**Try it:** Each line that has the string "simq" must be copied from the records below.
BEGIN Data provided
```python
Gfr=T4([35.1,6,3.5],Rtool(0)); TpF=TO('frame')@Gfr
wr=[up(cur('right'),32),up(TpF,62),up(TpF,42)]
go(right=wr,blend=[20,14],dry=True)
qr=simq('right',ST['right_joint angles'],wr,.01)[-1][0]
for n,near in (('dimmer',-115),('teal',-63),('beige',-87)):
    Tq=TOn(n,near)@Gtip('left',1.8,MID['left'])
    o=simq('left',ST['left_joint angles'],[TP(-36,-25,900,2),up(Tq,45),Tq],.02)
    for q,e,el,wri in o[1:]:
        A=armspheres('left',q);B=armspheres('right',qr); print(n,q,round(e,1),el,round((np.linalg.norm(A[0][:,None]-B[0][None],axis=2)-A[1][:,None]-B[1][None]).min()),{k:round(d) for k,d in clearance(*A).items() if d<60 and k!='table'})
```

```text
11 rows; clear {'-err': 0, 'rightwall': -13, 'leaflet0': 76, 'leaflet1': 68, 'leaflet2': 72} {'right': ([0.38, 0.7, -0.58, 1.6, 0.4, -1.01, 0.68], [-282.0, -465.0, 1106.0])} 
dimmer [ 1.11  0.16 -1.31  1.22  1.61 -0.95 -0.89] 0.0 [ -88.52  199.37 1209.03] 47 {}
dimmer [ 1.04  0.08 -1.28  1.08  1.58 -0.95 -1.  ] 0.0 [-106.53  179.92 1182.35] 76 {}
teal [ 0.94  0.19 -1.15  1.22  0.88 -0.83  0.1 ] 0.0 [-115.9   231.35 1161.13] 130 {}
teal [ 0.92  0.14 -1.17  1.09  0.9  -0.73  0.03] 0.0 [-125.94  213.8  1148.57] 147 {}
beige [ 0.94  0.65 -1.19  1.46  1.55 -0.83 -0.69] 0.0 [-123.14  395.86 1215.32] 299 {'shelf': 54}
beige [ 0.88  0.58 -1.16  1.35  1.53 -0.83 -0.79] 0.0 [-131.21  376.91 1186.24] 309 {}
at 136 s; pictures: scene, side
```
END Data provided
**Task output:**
qr=simq('right',ST['right_joint angles'],wr,.01)[-1][0]
    o=simq('left',ST['left_joint angles'],[TP(-36,-25,900,2),up(Tq,45),Tq],.02)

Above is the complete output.